Vinson declared that the law is null and void, though the only provision he found unconstitutional was the "individual responsibility" provision.

Cutter said the decision is at odds with decades of established Supreme Court law which has found that courts have a constitutional obligation to preserve as a much of a statute as can be preserved. As a result, she said, Vinson's decision puts all of the new benefits, cost savings and patient protections that were included in the law at risk.

Rep. Michael Burgess, MD, (R-Tex.) said the ruling sends a clear message that more than half of the states know that the healthcare law is not good for America.

"The fight for true reform is far from over," he said. "We must continue to work to repeal the legislation that was signed into law and replace it with reform that will create a healthcare system that is focused on patients instead of payments, quality instead of quantity, affordability instead of cheapness and innovation instead of stagnation."

[Why does one Virginia judge think the mandate is unconstitutional?]

Last week, Senate Majority Leader Harry Reid (D-Nev.) and House Democratic Leader Nancy Pelosi (D-Calif.), along with 21 other Democratic leaders, filed a legal brief in a Michigan court defending the constitutionality of the right of Congress to require every American to buy health insurance.
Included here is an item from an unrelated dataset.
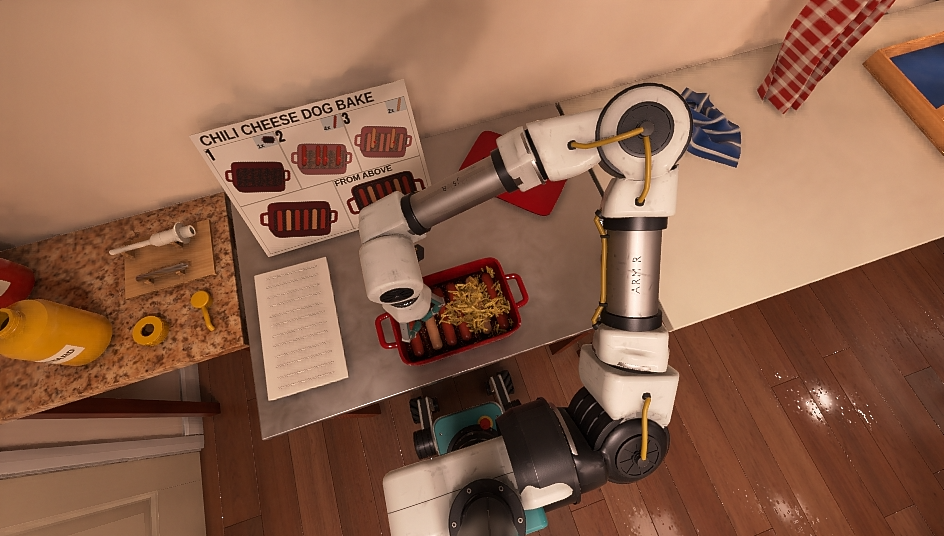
This particular case is significant because it is the first out of 26 such cases to reach the appelate court system.

Columbia Law School Professor Gillian Metzger said Judge Vinson’s decision declaring the entire Affordable Care Act unconstitutional represents "a remarkable assertion of judicial power fundamentally at odds with Supreme Court precedent."

"The combination of Judge Vinson’s substantive and remedial rulings is a decision that displays marked hostility to effective congressional regulation," Metzger said.
 
Christopher Jennings, president of Jennings Policy Strategies and former senior healthcare advisor to President William Clinton, called the lawsuits "a real threat" – but not in the long haul.

"If you take away the mandate, you take away aspects of ACA that people care about, including health insurance reforms," he said. If that happens, he said, the broad host of stakeholders supporting the law will push back in its defense.

For every month that goes by the ACA becomes "part of the fabric" of the U.S. healthcare system, making it harder to repeal, Jennings said.